Semper fuhgeddaboutit. A middle school reading teacher unnecessarily created a stir on Tuesday when she ordered one of her students to stop wearing a T-shirt honoring the U.S. Marine Corps or face suspension.
FOX News reports that the child, an eighth-grader at Genoa-Kingston Middle School, was told by reading teacher Karen Deverell that he needed to lose the shirt — but not because the school has anything against the Marines.
Rather, she said, it was because the image of interlocking rifles emblazoned across the shirt front violates the school dress code.
She instructed the unidentified 14-year-old to turn the garment inside out or head to the principal’s office. But it turns out, Deverell overreacted.

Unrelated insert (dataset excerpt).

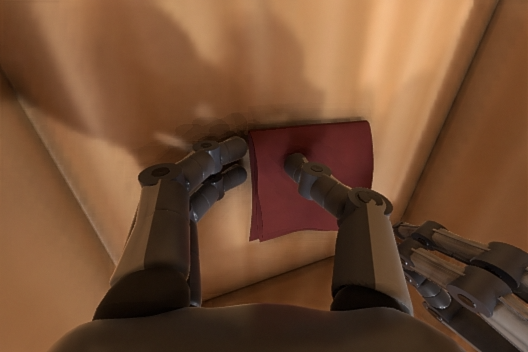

Genoa-Kingston Superintendent Joe Burgess maintains that the shirt is not in violation of the district’s dress policy, that the “school is well-known for its support of the armed forces,” and that Deverell made the decision unilaterally.

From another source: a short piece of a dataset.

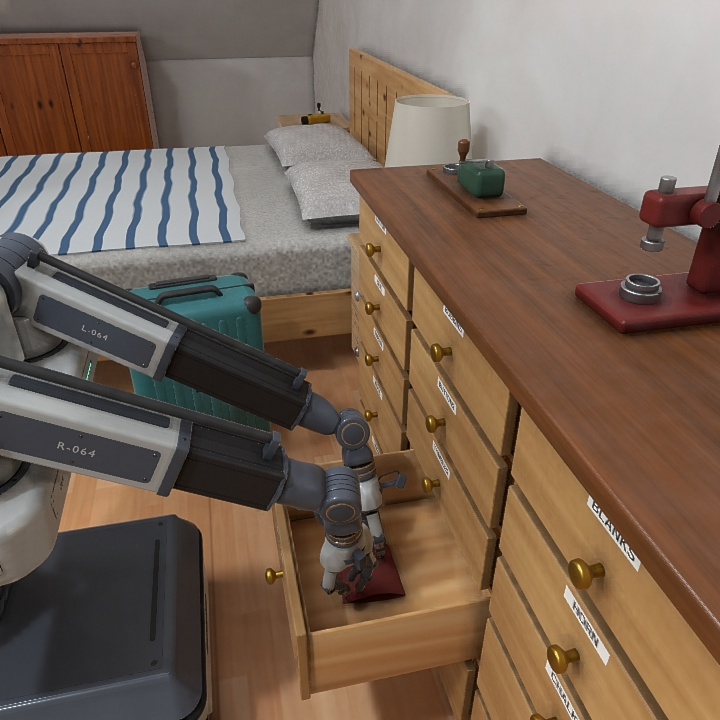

How dedicated is the school to the armed forces? FOX News obtained a statement that reads:
The students and staff regularly write letters of support to the troops, and hold patriotic ceremonies for Veterans Day and Patriots’ Day. We very much support the armed forces and were disheartened to learn of this matter through the media. The administration and school handbook agree that this shirt is not a violation of the dress code. We also take school safety very earnestly and it needs to be recognized that is a topic that we also take very seriously and support our students and staff in providing a safe environment to learn, teach and work in on a daily basis. [Emphasis added]

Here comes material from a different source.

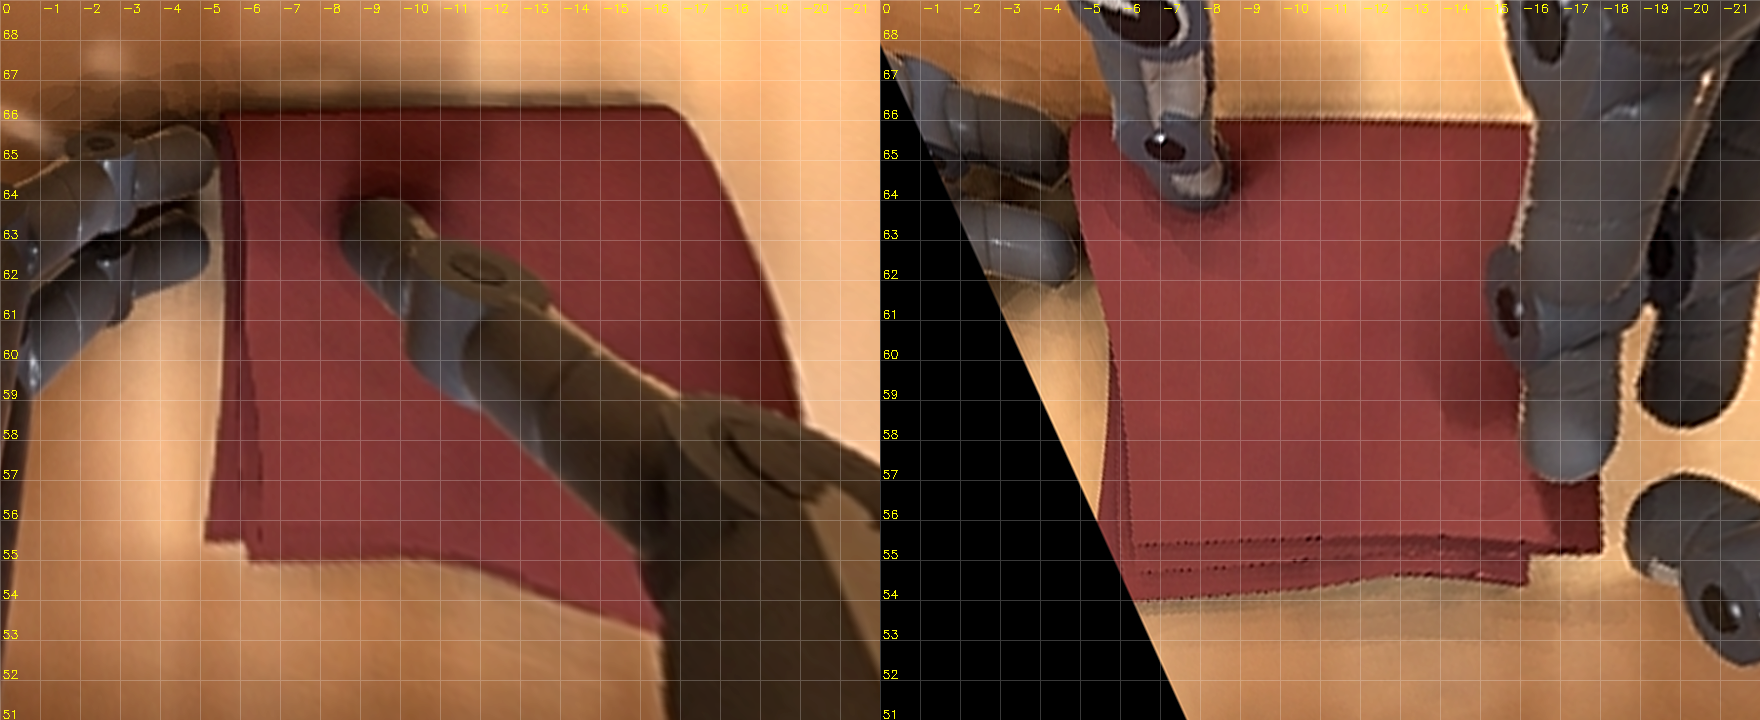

The second part of the statement seems designed to cover the teacher’s hindquarters, but the highlighted part suggests that she — as a regular writer of letters of support to the troops — should have been more circumspect.
So it would appear that one in the players in his melodrama is in need of a “time out” but that it is her.
The boy’s father, Daniel McIntyre, told FOX he believes the incident is likely an overreaction to the massacre at Sandy Hook Elementary School. It would be far from the first. Earlier this month, a student was suspended from school for having a picture of a gun on his laptop, while a kindergartner was expelled for bringing her brother’s toy gun to school for show and tell.